The question reminded
her to have a cigarette. At the stop light, she removed a red calfskin
pouch from her bag and nimbly pecked a Parliament from its pack. She struggled
to light it with A&P paper matches, but the mischievous wind blew them
out one after another.
"Hells bells," Mom
said, cigarette flopping in her mouth. The light turned red, then green,
then red again before she got it lit. We stepped off the curb. Mom laughed,
smoke whirling away from her face.
"What’s so funny,
Mom?"
"My son the voyeur,"
she said, and took my hand.
I savored the exotic
word without begging its meaning. It was a rare treat to go downtown with
Mom, and I had already forgotten about the morning’s minor calamity.
At breakfast she
had promised to take me on errands. Usually, she left me home with Beefer
or waited for my brother or sister to get home from school before leaving.
I dreaded the sheer scarf, the lipsticks and sunglasses, the deliberate
pace of her preparations. Her exit line was always the same: "Don’t you
fret, I’ll be home in two shakes of a lamb’s tail."
That was a stumper.
I couldn’t imagine any kind of animal didn’t shake its tail real fast.

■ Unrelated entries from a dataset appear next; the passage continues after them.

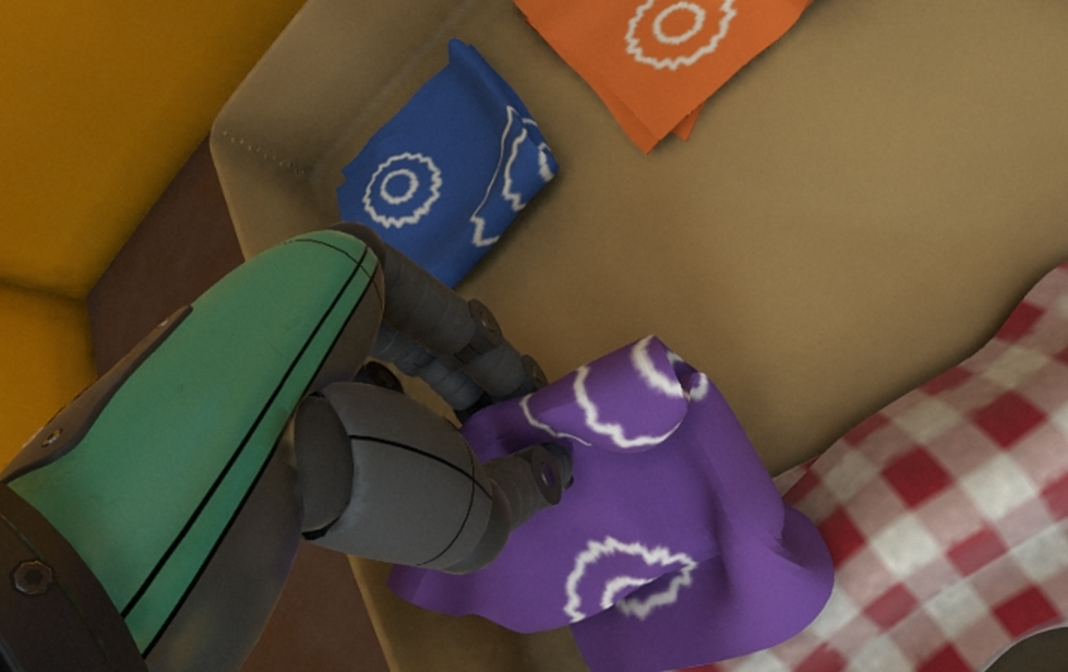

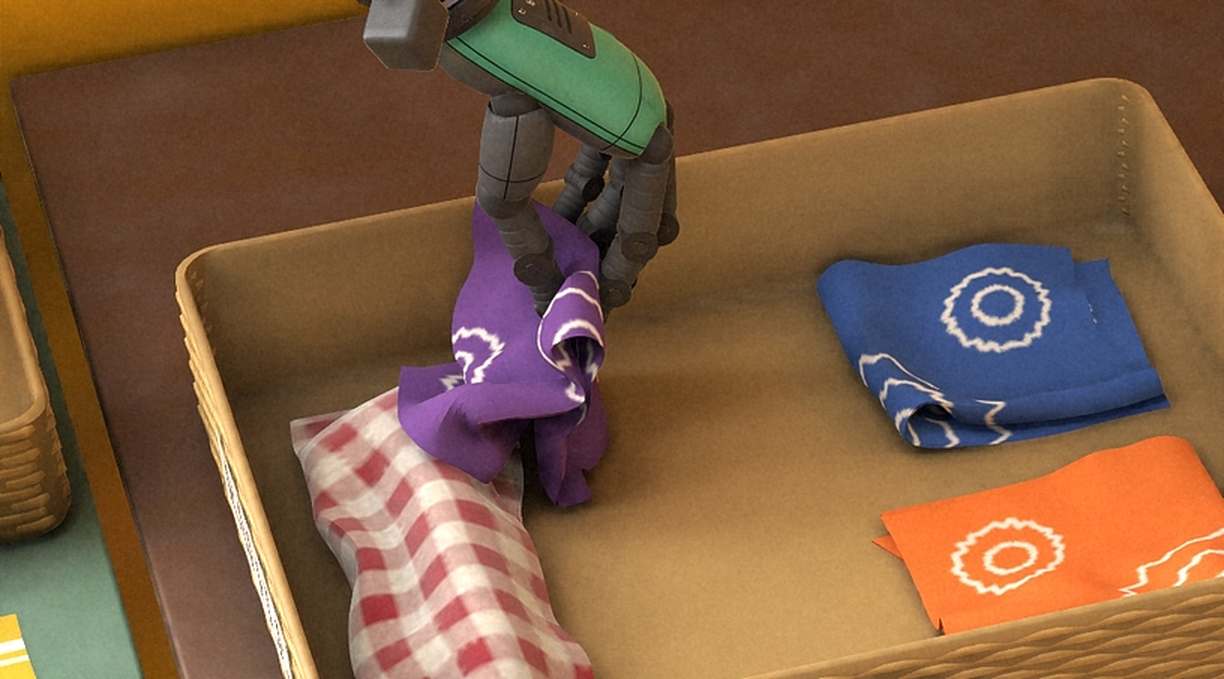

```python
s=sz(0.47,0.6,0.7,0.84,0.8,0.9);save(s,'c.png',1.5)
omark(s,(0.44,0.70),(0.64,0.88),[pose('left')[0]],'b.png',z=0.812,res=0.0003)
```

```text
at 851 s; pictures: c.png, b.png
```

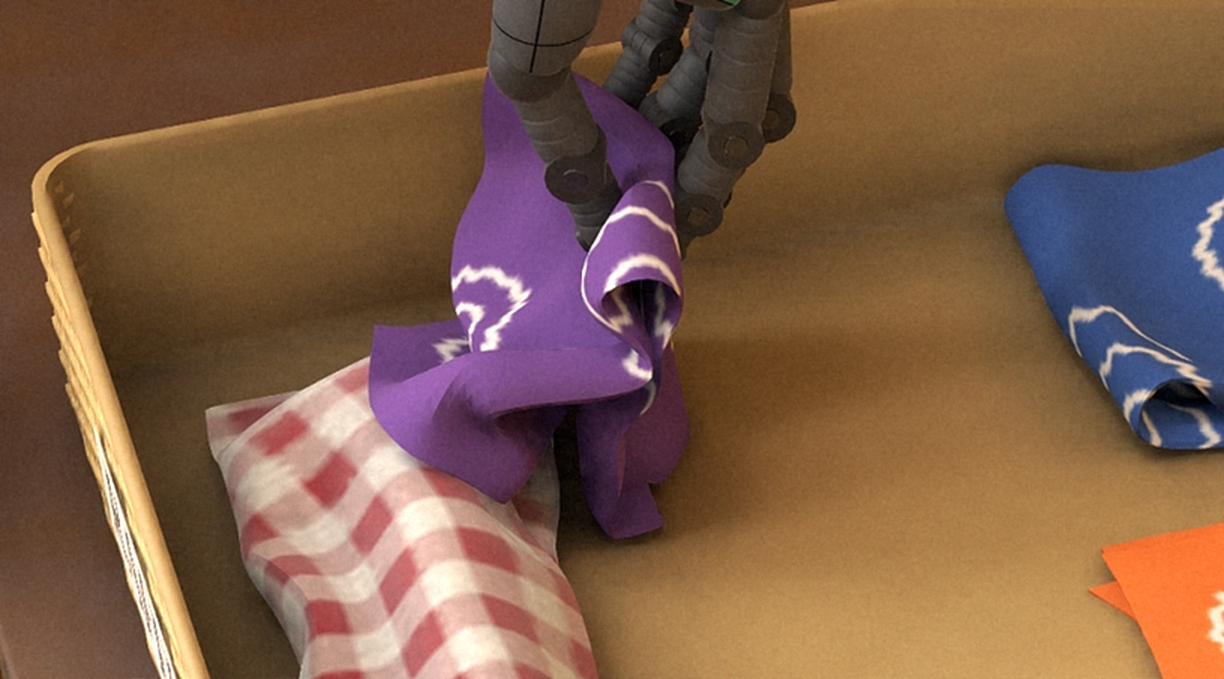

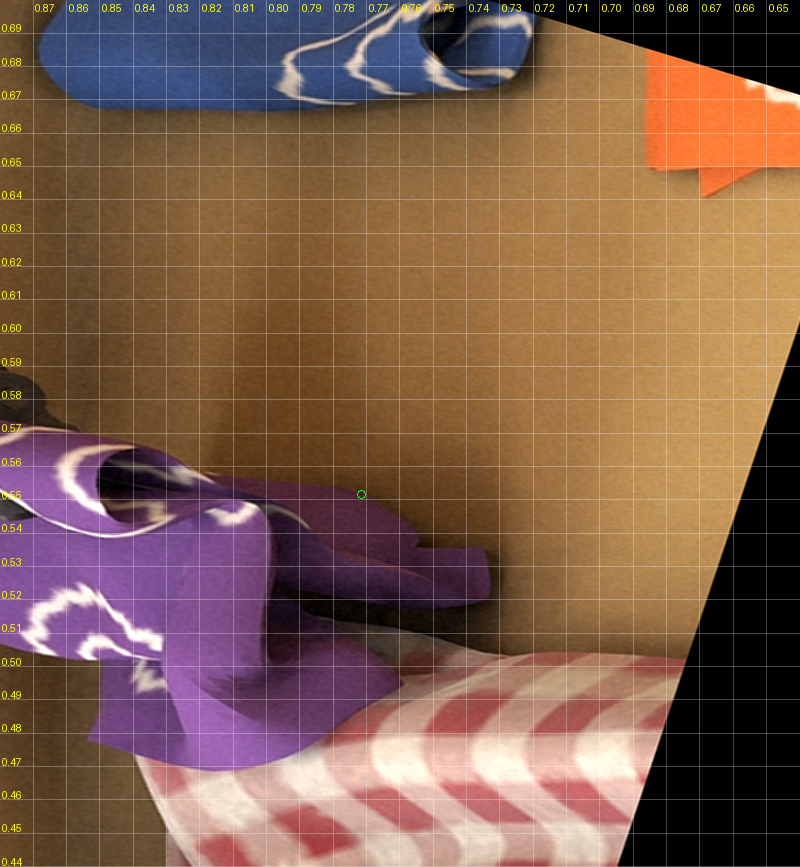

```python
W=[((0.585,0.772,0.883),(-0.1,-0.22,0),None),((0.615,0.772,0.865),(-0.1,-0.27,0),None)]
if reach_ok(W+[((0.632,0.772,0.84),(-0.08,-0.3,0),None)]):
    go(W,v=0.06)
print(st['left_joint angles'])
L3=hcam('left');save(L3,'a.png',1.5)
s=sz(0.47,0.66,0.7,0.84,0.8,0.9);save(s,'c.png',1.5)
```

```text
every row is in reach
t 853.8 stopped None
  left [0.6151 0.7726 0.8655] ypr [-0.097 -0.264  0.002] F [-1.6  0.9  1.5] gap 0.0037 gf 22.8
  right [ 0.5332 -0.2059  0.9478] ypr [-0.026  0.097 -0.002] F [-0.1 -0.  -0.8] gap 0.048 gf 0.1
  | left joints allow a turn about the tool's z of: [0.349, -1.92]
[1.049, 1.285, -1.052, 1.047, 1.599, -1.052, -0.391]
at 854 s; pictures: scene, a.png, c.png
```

Like Beefer. You couldn’t even count how many times he shook his tail when
it got going. But maybe lamb tails were different. Still, it seemed that
any animal, even a dinosaur, could shake its tail twice by the time Mom
got to the end of the driveway. She strolled at the dreamy tempo of wedding
processions or funeral marches. A trip to the corner grocer seemed to me
to take half a day. Mostly I waited and waited for her in the empty house
thinking, "She’s gone. They got her. Bad People got her."
But on this particular
day the whole morning had been a festivity of anticipation. To kill time
before we left, I played in a vacant lot by the train tracks where maple
saplings reclaimed an old foundation. With a stick I found some critters
under the bricks: a ball bug, a centipede, an ugly white worm with an orange
head curled like a macaroni in the wet, wormy dirt and rotten leaves. Then
the wind picked up. The saplings shivered overhead and Beefer started digging
crazy after things I couldn’t see. A mid-morning express hurtled by, mostly
empty; a cloud passed over the sun, and suddenly I wasn’t sure if I had
made up the story about Mom saying we were going shopping or if she already
had gone shopping and I was out there alone. I thought she had told me
not to come until she called. I tried to remember just how she said it,
and the harder I tried the more trouble I had remembering exactly what
she said or if any of it had happened at all. Did she really kiss my cheek
and say, "Don’t get yourself all dirty because we’re going shopping?" Maybe
I invented it.
I had to go check
the house.
The windows were
too high, so I dragged a wooden milk crate under a kitchen sill but she
wasn’t in there. The crate sank in the damp, moldy ground on the dark side
of the house where we buried the dead cats. Coo-coo the black cat was buried
there and so was Sweetie, the tabby and white that was named, I thought,
because she looked Swedish.
Coo-coo’s and Sweetie’s
cat bodies were there. But their cat souls were in heaven with Jesus and
Grandpa Crawford. In heaven, Coo-coo and Sweetie and Gramps looked just
like they did on earth only they wore white robes and Gramps couldn’t spit
tobacco juice because it would make stains. It was better in heaven than
on earth and even though I had some serious questions about the cats and
Gramps and where they were exactly, I didn’t like the way Mom and Dad shushed
me and changed the subject when I asked.
I hauled the crate
to a row of windows outside Mom and Dad’s bedroom. The curtains were pulled,
but through a slit I could see shadowy movement: Mom. That was a relief.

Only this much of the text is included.